The message my sister got was to honor her parents and obey them and do what they said and be like them. And she took that to heart and wanted to be a good girl and please her parents and do and think the same as them and do what ever they say. Which she did and is still doing to this day.
The problem with this thinking is two fold: First.....the assumption in the bibles fifth commandment is that everyone is already doing this already and your parents who are telling you do be this way are this way already. BUUUUUUUZZZZZZZZZZ. WRONG! Next.......
Second.....somewhere in the bible (probably many many places) says that these things work both ways.....honoring your children is in there somewhere....along with taking responsibility, growing up and raising your kids....not them raising you.
I don't know the versus or where it says these things but I am absolutely sure it says this somewhere:) lol
OW.....this is exactly the kind of things that I can see in the stories or things that you mention about your H and his family. If this is the case for him (and for you) I think this might give you an idea of how many different directions that these things can go right under the nose of your very own brothers and sisters to the degree that no one can see the elephant in the room any more. This is how denial works right here.
J
Yes denial
Submitted by overwhelmedwife on
Yes, denial is alive and well in H's family. I am not kidding when I say that I think they would truly fall apart if they were to intellectually confront the image they have of their parents with reality. I think it would shake their cores.
Over the years, they have gotten some feedback from outsiders that there was something wrong with the way their family operated, but instead of stopping and thinking about whether the comments were true, they just dismissed them.

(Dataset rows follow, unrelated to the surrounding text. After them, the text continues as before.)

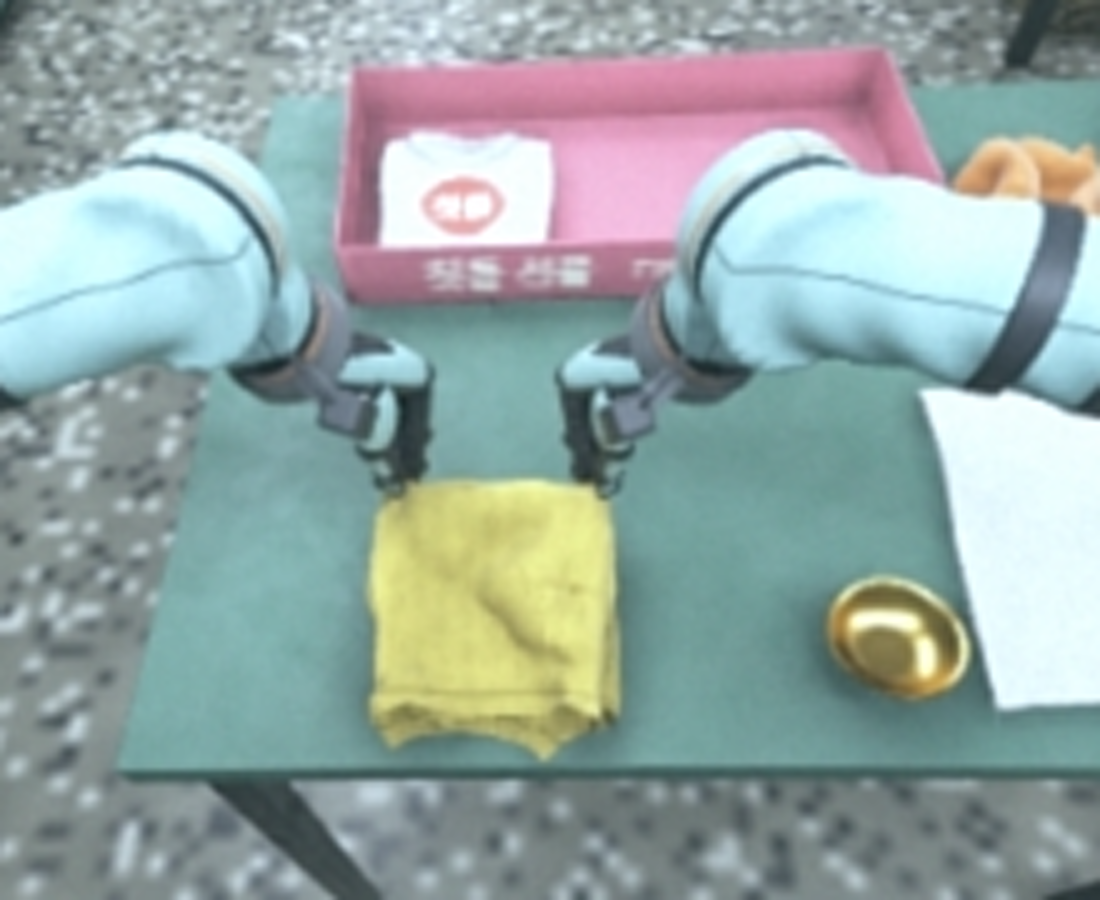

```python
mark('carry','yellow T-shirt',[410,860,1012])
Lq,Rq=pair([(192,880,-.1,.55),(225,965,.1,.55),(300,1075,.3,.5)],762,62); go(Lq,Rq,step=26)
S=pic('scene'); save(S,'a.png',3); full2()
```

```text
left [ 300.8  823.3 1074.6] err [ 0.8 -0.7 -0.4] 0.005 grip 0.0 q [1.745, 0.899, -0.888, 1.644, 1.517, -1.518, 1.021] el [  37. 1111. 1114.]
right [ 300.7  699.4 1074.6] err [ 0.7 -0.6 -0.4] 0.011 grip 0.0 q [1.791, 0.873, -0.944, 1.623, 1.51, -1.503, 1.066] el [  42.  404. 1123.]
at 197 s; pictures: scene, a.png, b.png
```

When H's sister's then-boyfriend picked her up for a first date, my H (who was about 19 at the time), answered the door in JUST HIS UNDERWEAR...and not even boxers!) I learned about this just a few years ago. I asked H about this. Why would he do that? Why didnt his mother ever teach them that that wasn't appropriate? His parents were both college educated people...they weren't rural hicks. Anyway, the BF told H's sister that he was appalled that her brother would answer the front door like that. Instead of agreeing with him, H's sister was appalled that someone would criticize (or judge) her family. She used the words "judge". Hell, I would have judged him (and the whole family), too.